Our helix/coil transition program, AGADIR, predicted the global helical behavior of peptides in solution. A calculation performed with 423 peptides gave results comparable to the data obtained by circular dichroism. AGADIR also roughly described the helicity at a residue level, and reproduced the tendencies obtained from nuclear magnetic resonance (NMR) data Munoz and Serrano 1995a, Munoz and Serrano 1995b. This algorithm was used to design mutations in protein α-helices and successful improvements of the helical tendencies of both the isolated peptides and the proteins were achieved Villegas et al 1996, Munoz et al 1996, Viguera et al 1996. The engineered proteins showed higher resistance towards chemical and thermal denaturations.

Two new approaches to model the formation of helical segments, the multiple sequence approximation (AGADIRms) and the one-sequence approximation (AGADIR1s) were extensively compared with the original (Muñoz & Serrano, 1997). While AGADIR1s and AGADIRms are virtually identical (for polyalanine peptide sequences of less than 50 residues), the new formalisms are more precise than the residue-partition function of AGADIR. They also perform equally to the Lifson-Roig formalism, despite the differences in the treatment of helix/coil cooperativity, when an equivalent set of parameters is used (Muñoz & Serrano, 1997).

However, details of the energetics are not yet properly implemented in helix/coil transition algorithms. First, electrostatic interactions are partially treated, i.e. only i, i + 1, i, i + 2,i, i + 3 and i, i + 4 interactions are considered, while charges separated by more than 20 Å in a helical peptide contribute to helix stability (Sitkof et al., 1994). Second, the ionic strength is not taken into consideration, although experiments established its strong effect on helix stability, even in neutral peptides (Scholtz et al., 1991). Third, the helical propensity of the 20 amino acid residues depends on their position in the α-helix (Petukhov et al., 1998), and helix/coil transition algorithms use, in contrast, a single set of parameters for all the positions of the helix (except the capping residues). Finally, recently identified sequence motifs stabilize the helical conformation, because contacts between helical and non-helical residues are formed (the “hydrophobic staple”; Munoz et al 1995, Munoz and Serrano 1995a, Creamer and Rose 1995; the “Schellman motif”; Viguera & Serrano, 1995a; and the “Pro-capping motif”; Prieto & Serrano, 1997). Since a residue either before the N-cap, or after the C-cap, is involved, classical helix/coil transition algorithms do not deal with these motifs.

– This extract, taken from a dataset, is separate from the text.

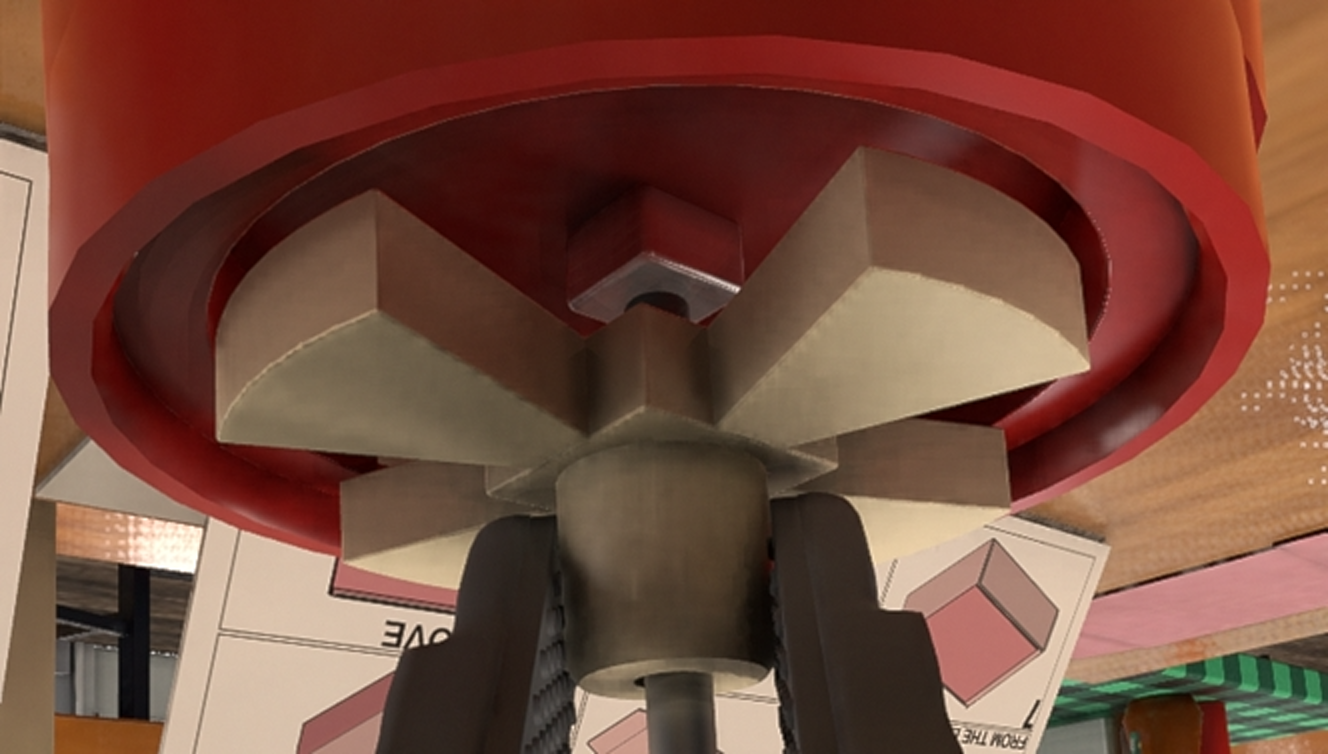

We introduced ionic-strength dependence, long-range electrostatics and local motifs into our helix/coil transition algorithm, AGADIR1s. This results in a slight modification of the values for some of the parameters previously described (Muñoz & Serrano, 1995b), and improves the predictive power of the algorithm. The new version, AGADIR1s-2, predicts the helical behavior of peptides, in aqueous solution, for any pH, temperature and ionic-strength conditions. AGADIR1s-2 also predicts the conformational shifts of the individual C^α protons, and other NMR parameters, offering predictions at higher resolution. The quality of the prediction can be put to use for global (CD) and residue-level (NMR) estimations.